Monday, October 11, 2010

Cemetery Caching or Am I Just Weird?

Saturday morning I awoke and resolved to find my one hundredth cache. I was not able to get started until one in the afternoon and I was sitting at seventy-nine. It was going to be a real challenge to find twenty-one caches before I lost the day light but I was determined to storm the beaches and make a go of it anyway. I got off to a great start, finding five in an hour. My GPS glowed warm in my hand as I flew from location to location, a man on a mission. My lofty goal seemed like it could actually be within reach. In my mind I was already composing the photograph for when I would find that hundredth cache. Should I model feigned surprise? Heady triumph? Manly bravado? Well, whatever I would do, it would be epic, like my twenty-one cache day.

But then I came upon cache number GC2FJ7V, Saint George's Cemetery. I knew then and there that my goal was in jeopardy because I love cemeteries.

OK...that last sentence sounded a lot less creepy and twisted in my head. An explanation perhaps?
 
Cemeteries fascinate me. Without a doubt, they can be places of great sorrow, especially in the wake of a tragic accident or a particularly harsh set of circumstances. But if you have ever stood in the middle of a quiet cemetery on a sunny afternoon as a cool breeze tosses the hair on your head and carries with it the faint scent of flowers in bloom, you know they are also places of great peace and rest.
Cemeteries, particularly old cemeteries like this gem located in Saint George's, Delaware, not far from the swirling waters of the C & D canal, are also large time capsules. They preserve an excellent and intriguing historical account, not only of life and death in a particular geographic area, but also of the ways we have chosen to memorialize our loved ones over the decades.

They are a sacred storehouse of stories, carved in stone, set out to be read not only by friends and family, but by any soul who happens by. Declarations that a person was born, lived his life (however brief or long a time that may have been), died, and was remembered. Love, respect, and memory given physical form. Remembered for as long as the words retain their carved legibility in the surface of the stone marker.

I pulled in at the front gate of the cemetery and had the cache in ten minutes. Then I took my camera from my pack and began to wander. Lost in history, in the stories of people I will never meet, in the unspoiled peace of this amazing plot of ground, an intended fifteen minute stroll turned into a ninety minute one. I tried to capture some of the essence of this amazing afternoon below.

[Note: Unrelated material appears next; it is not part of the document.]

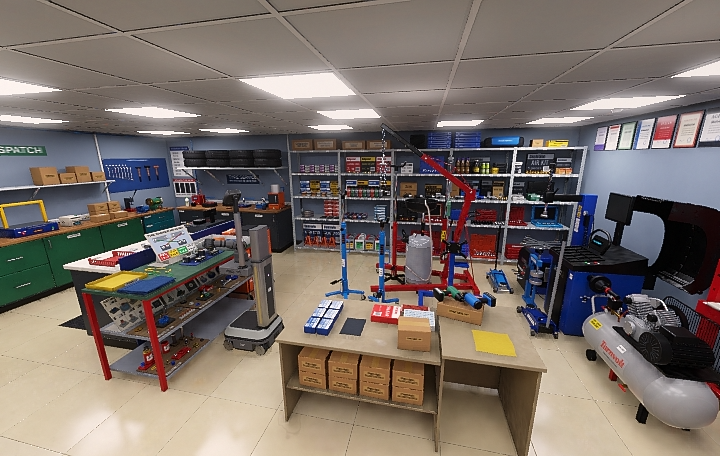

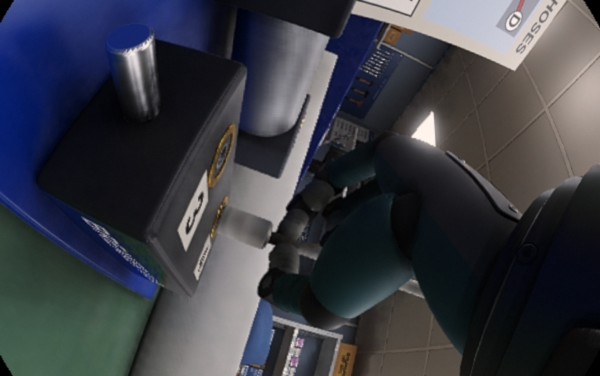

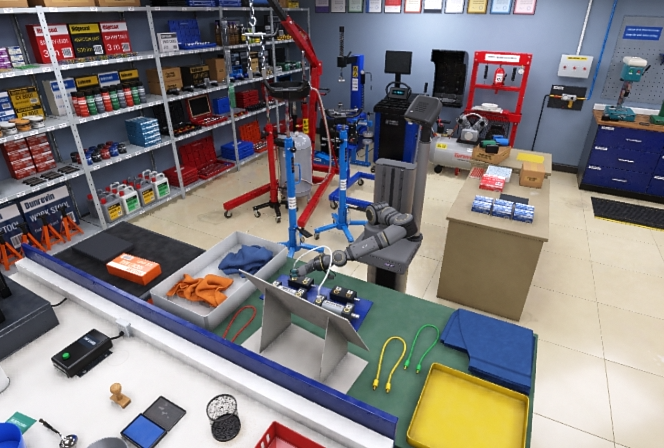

Birdwatchers, Booklovers, Gardeners...sounds like people I would have been very comfortable with. I like the simplicity of the plaque mounted on a natural boulder, the kind that could be found in any garden.




Families torn apart by war...as far back as World War One.




Departed this life the 25th day of October, 1772. The oldest stone I found, dated four years prior to the signing of the Declaration of Independence. As I looked I wondered, what caused 36 year old Mary to lose her life? Was she loyal to the king? Did she hold with the emerging principles of the coming revolution?




As a parent, I can not imagine a more desired epitaph for my grave.




I was playing with the position of the sun for this shot. Beautifully carved Celtic Cross.




Lizzie and Ella...two children who died two days apart in 1865. A beautiful monument to their memory, still clear 145 years later.




Amazing artistry still achingly beautiful 160 years after its carving.




The entire piece.




I saw this from across the cemetery and approached slowly. As I read the inscription on the front I became so overcome with emotion that I dropped to my knees. Tears falling unheeded down my cheeks I prayed for Chase's family.




A modern stone, with a beautiful tribute to the wishes of a married couple.




A most unique marker.




I had to end with this one. I will never get to know Leroy, but based on the images on his tombstone, I sure wish I had. Seems he and I would have gotten along rather well.


So what say you, fellow Geocacher? I love cemetery caches and look for them whenever I travel. Am I alone in my peculiar enjoyment of these caching forms or are there others of you out there who share my sentiment?